Nonsense. I can think of a dozen games in which failure is either not
possible or non-intrusive and yet the games are no less interesting for
it. Second Life, for example. How do you fail in Second Life? What
constitutes failure in The Secret of Monkey Island? Or Animal Crossing? I
just bought Final Fantasy Crystal Chronicles: My Life as a King for my
Wii, and the requirements of success and failure are vague and essentially
ignorable (just repeat the next day and see if it works this time).
> Games have winners and losers because that is part of the whole point
> of playing.
Again, nonsense. I play games in which there are no losers all the time.
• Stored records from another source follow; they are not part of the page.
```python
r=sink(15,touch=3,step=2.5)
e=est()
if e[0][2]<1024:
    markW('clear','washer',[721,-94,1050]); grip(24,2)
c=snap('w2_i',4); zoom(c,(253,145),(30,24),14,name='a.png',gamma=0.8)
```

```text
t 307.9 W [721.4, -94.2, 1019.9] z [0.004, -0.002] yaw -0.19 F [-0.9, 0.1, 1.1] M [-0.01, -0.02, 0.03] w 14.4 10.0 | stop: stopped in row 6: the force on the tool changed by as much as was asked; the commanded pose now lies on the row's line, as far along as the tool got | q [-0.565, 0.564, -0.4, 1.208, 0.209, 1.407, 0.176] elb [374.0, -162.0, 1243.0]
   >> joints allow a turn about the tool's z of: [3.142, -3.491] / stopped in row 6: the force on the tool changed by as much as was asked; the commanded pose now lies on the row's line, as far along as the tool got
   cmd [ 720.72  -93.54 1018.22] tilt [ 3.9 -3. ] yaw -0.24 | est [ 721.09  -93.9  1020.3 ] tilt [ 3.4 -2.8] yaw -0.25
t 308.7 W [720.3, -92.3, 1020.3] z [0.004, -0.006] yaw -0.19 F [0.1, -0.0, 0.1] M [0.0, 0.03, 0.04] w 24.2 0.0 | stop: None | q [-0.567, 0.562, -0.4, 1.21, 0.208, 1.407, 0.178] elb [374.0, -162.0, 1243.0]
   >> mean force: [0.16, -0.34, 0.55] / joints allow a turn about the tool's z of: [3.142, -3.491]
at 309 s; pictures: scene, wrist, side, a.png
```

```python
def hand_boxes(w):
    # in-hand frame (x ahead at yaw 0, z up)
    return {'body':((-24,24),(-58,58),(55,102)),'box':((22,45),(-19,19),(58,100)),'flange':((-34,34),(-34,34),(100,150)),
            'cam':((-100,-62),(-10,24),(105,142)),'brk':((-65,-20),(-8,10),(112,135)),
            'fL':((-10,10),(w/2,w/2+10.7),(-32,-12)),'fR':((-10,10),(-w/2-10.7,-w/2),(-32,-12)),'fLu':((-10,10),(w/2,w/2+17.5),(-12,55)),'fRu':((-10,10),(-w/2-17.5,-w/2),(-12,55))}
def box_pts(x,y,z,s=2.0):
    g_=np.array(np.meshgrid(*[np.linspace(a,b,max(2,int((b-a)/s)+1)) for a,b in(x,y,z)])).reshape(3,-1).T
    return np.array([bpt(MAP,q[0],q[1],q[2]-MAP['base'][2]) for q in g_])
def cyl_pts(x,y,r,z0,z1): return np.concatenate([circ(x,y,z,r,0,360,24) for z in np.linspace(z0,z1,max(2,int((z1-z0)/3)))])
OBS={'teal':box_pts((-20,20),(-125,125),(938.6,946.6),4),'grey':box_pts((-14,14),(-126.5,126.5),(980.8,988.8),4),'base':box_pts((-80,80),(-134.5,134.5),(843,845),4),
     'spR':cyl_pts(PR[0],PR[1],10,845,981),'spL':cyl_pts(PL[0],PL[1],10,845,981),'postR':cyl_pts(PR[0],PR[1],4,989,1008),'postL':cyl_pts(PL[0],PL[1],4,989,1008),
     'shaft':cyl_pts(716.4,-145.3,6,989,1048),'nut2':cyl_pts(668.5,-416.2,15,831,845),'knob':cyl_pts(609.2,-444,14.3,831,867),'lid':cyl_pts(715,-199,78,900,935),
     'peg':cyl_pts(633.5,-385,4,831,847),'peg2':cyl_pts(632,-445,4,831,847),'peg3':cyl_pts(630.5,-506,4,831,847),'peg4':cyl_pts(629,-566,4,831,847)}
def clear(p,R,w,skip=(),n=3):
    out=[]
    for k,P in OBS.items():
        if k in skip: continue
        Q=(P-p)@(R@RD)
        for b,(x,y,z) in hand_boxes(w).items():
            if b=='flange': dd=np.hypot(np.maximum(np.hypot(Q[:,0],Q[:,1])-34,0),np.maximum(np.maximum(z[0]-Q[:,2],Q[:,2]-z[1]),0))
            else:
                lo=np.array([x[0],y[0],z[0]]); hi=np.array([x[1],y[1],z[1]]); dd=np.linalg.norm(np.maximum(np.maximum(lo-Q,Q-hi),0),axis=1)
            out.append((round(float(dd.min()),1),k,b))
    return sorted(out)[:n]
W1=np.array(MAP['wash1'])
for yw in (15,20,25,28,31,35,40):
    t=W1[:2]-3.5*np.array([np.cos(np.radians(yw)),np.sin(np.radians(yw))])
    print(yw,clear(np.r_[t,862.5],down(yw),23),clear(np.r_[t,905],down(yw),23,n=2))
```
I've played RPGs and strategy games where the possibility of failure was
there, but the bar was set so low, in practice, only the absolute worst
players had ever encountered it. I've been in online communities which
where based on socialization, or cooperative building and design, of which
failure was no even possible on any level.
The field of gaming is really quite broad these days and the concept of
winner or loser is antiquated. Only the worst designers or the most
obnoxious players look for such things from gaming these days.
> Please, resist the temptation to make completely ridiculous analogies.
I'll do no such thing. It's what gets me out of bed in the morning.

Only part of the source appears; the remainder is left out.